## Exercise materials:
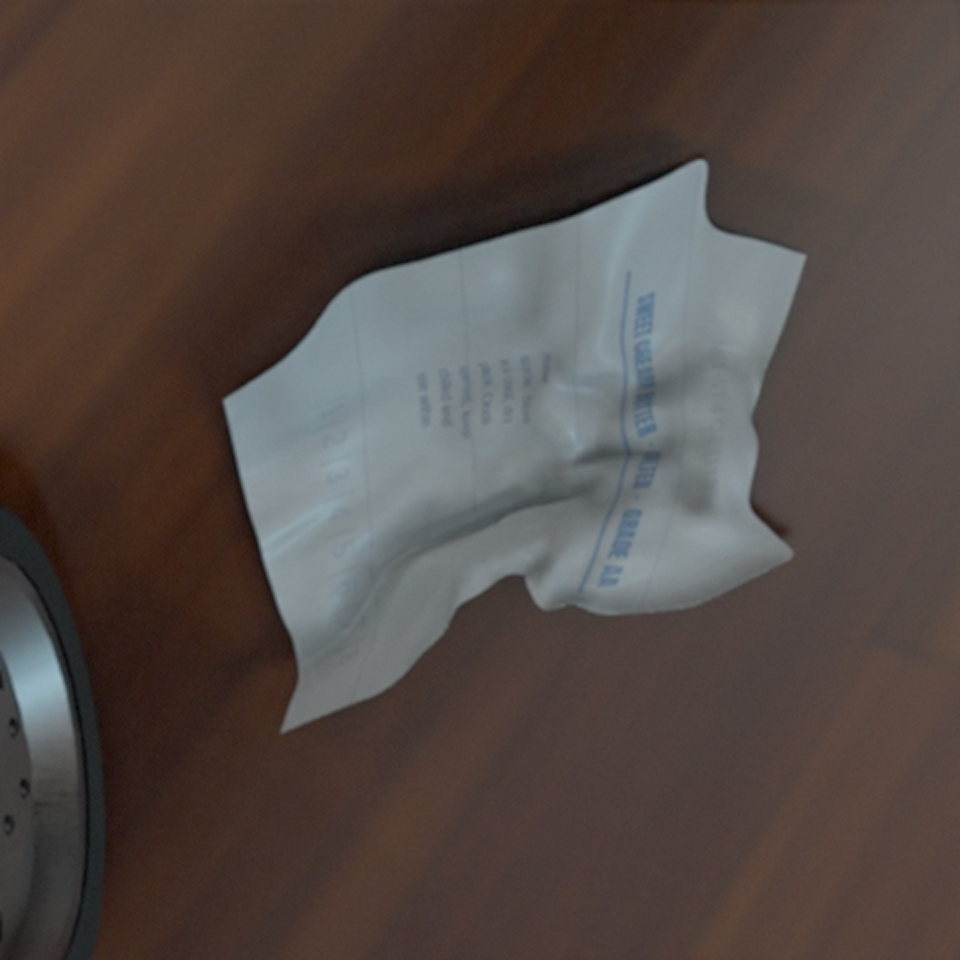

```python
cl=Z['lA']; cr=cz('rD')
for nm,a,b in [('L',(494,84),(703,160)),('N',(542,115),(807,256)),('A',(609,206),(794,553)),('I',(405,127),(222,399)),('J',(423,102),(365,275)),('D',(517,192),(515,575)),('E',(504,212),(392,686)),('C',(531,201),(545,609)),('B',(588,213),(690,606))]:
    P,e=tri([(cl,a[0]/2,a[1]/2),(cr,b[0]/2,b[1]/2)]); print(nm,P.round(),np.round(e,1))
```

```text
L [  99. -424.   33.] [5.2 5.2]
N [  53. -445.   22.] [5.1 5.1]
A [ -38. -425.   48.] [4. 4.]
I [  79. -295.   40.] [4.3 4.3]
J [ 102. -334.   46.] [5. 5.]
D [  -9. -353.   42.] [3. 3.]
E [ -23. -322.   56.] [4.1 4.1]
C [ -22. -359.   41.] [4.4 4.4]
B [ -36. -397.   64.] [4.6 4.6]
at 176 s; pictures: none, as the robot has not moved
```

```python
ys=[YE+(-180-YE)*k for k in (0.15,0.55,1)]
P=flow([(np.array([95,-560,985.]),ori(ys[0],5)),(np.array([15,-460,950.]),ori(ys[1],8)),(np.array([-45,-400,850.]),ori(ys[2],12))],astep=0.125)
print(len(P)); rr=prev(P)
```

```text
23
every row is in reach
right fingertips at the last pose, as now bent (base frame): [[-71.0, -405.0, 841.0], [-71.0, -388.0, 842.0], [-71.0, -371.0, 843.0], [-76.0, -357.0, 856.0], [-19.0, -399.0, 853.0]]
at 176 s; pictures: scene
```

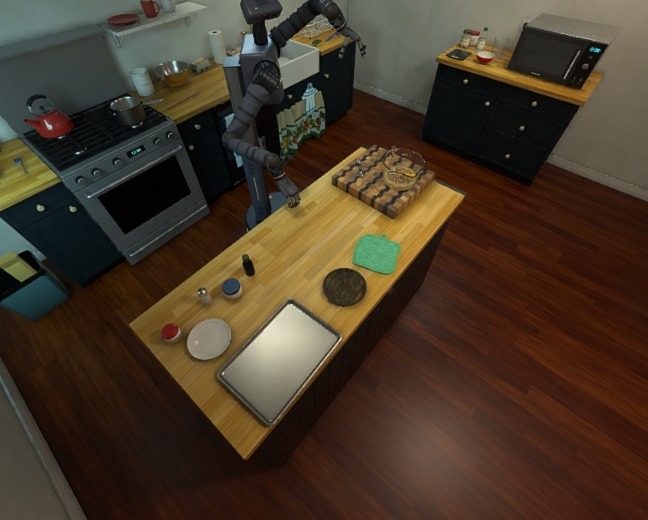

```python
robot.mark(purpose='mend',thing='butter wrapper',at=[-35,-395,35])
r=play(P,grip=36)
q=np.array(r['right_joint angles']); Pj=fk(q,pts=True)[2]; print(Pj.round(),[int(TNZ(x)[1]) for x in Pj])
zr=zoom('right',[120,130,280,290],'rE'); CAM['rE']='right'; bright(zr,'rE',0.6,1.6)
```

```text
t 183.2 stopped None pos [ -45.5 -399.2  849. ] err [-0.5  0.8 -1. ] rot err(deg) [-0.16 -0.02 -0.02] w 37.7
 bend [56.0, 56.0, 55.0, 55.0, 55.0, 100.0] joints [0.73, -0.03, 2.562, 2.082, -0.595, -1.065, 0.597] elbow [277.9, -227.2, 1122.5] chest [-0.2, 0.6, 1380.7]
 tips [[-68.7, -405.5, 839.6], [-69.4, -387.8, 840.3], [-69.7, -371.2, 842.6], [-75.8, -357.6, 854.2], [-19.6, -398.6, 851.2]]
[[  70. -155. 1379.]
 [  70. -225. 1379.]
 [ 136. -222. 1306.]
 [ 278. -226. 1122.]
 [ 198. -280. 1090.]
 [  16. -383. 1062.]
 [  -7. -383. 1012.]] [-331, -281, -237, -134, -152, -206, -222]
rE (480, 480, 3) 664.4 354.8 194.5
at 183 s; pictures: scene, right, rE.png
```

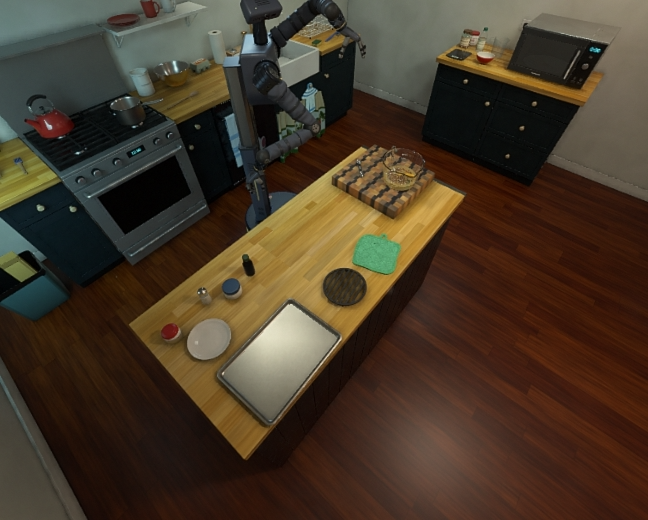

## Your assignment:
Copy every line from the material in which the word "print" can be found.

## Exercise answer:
    P,e=tri([(cl,a[0]/2,a[1]/2),(cr,b[0]/2,b[1]/2)]); print(nm,P.round(),np.round(e,1))
print(len(P)); rr=prev(P)
q=np.array(r['right_joint angles']); Pj=fk(q,pts=True)[2]; print(Pj.round(),[int(TNZ(x)[1]) for x in Pj])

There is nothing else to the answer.